Turbulent flow and the Reynolds number
At higher velocities, at branch points and in large-diameter airways, the streamlines break down and gas moves as eddies. Turbulent flow is not described by Poiseuille law: the pressure drop is proportional to flow squared (not flow), so doubling flow quadruples the driving pressure, and the resistance depends on gas density (not viscosity). The transition from laminar to turbulent flow is predicted by the dimensionless Reynolds number: [1]
Re equals density times velocity times diameter, divided by viscosity. [1]
Flow becomes turbulent when the Reynolds number exceeds about 2000. Turbulence is promoted by high gas density (the heavy volatile agents and nitrous oxide raise it slightly), high velocity (high inspiratory flow), large tube or airway diameter, and branching or irregularity of the wall.
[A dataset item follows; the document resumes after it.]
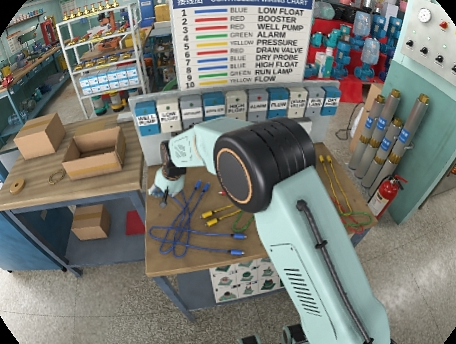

It is reduced by using a gas of low density (helium-oxygen mixtures, heliox, lower the density and so reduce turbulent resistance in upper-airway obstruction). [1]
The transition through the bronchial tree
The character of flow changes as gas moves down the airway tree: [1]
- the nose, pharynx and larynx are short, large-diameter, irregular and branching — flow here is largely turbulent;
- the large and medium bronchi (down to about generation 8) carry fast flow through branching tubes — flow is transitional (mixed, with a turbulent core and laminar edges); and
- the small airways (generations beyond about 8, less than 2 mm diameter) carry very slow flow through an enormous total cross-section — flow here is almost wholly laminar [2].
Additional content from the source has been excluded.